La presa de las Tres Gargantas, reconocida como una de las construcciones más grandes del mundo, ha ganado notoriedad no solo por su tamaño, sino también por su impacto en la rotación de la Tierra, desplazando su eje de rotación. Investigaciones de la NASA documentaron que el giro del planeta se ha desacelerado en 0.06 microsegundos por día, debido a la masa de aproximadamente 40,000 millones de metros cúbicos de agua que contiene.
China ha anunciado planes para construir lo que se espera sea la presa hidroeléctrica más grande del mundo, ubicada en el borde oriental de la meseta tibetana. Este proyecto, con un presupuesto previsto de al menos 170,000 millones de dólares, superará en ambición a la presa de las Tres Gargantas. La nueva instalación, cuya denominación aún no se ha definido, constará de cinco centrales hidroeléctricas en cascada, que se proyecta producirán 300,000 millones de kilovatios-hora de electricidad al año, cifra equivalente al consumo energético de Gran Bretaña en 2024.

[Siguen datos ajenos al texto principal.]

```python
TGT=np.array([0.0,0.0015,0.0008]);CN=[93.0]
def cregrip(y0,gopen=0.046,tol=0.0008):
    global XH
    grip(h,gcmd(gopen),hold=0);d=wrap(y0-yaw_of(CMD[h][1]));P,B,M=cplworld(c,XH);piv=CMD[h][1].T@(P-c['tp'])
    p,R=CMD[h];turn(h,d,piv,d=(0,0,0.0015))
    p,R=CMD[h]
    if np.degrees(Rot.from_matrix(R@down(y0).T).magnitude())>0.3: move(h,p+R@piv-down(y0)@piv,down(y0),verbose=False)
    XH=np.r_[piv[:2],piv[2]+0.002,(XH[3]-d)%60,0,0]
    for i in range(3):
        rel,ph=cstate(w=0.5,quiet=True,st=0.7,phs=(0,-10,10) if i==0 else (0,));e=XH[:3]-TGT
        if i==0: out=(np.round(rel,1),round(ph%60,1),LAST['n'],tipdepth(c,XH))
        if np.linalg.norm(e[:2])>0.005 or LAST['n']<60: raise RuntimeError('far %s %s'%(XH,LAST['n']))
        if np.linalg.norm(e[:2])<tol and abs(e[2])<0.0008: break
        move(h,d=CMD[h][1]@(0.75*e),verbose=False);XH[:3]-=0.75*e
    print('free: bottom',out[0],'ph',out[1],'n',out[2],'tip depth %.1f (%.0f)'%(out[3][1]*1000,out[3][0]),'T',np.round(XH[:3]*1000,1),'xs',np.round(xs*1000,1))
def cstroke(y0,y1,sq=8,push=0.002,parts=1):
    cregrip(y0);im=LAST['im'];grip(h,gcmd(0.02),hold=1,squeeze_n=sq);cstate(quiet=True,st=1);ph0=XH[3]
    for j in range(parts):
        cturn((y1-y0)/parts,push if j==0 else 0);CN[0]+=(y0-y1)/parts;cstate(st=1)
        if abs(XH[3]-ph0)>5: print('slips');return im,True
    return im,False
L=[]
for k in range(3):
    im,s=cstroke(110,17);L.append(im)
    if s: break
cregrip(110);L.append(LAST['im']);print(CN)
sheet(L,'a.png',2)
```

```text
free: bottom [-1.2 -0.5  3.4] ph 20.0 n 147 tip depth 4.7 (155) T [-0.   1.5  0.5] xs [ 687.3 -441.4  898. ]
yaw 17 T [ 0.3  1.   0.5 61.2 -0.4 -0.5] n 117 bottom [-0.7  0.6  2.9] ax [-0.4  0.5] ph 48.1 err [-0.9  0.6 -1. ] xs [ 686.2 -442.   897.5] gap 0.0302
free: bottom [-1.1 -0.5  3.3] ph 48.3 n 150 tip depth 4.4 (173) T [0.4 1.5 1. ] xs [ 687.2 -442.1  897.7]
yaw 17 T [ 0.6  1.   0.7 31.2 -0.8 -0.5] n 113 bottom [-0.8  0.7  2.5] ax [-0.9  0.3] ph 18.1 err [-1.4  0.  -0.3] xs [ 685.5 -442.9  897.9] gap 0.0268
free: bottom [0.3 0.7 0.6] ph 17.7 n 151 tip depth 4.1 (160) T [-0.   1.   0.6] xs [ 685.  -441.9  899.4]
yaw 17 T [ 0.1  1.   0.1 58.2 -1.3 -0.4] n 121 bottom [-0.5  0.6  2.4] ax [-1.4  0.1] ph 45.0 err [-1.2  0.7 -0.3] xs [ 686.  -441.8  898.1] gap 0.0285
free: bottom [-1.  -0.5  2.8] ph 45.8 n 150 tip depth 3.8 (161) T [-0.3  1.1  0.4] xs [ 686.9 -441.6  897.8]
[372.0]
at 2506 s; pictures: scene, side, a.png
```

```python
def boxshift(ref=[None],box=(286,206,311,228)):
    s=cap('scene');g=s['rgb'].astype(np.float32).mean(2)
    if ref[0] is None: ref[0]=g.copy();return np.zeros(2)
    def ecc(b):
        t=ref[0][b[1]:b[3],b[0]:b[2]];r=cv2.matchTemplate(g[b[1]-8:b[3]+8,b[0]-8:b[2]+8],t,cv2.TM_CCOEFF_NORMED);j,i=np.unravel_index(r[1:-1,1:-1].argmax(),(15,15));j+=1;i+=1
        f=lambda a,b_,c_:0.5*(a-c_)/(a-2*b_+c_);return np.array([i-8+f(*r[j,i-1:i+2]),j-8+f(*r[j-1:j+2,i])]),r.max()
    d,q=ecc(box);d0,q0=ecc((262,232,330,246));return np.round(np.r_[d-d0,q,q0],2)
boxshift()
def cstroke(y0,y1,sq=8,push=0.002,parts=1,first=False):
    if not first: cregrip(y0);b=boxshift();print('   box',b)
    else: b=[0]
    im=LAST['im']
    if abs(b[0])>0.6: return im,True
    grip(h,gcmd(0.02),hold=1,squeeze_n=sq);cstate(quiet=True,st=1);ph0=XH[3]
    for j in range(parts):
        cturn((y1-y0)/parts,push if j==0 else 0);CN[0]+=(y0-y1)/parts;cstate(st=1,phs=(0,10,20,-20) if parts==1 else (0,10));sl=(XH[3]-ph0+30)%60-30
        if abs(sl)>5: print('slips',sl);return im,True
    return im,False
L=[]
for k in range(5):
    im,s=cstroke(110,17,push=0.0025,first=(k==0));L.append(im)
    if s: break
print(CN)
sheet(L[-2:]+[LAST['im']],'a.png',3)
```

La presa se construirá en el curso bajo del río Yarlung Tsangpo, donde el desnivel alcanza los 2,000 metros en apenas 50 kilómetros, lo que representa un gran potencial para la generación de energía. No obstante, el proyecto ha suscitado preocupaciones internacionales. Tanto India como Bangladesh han manifestado su inquietud respecto al impacto que esta obra podría tener sobre las comunidades que residen río abajo. Diversas organizaciones no gubernamentales también han denunciado los riesgos ambientales en una de las regiones más diversas y ricas del planeta.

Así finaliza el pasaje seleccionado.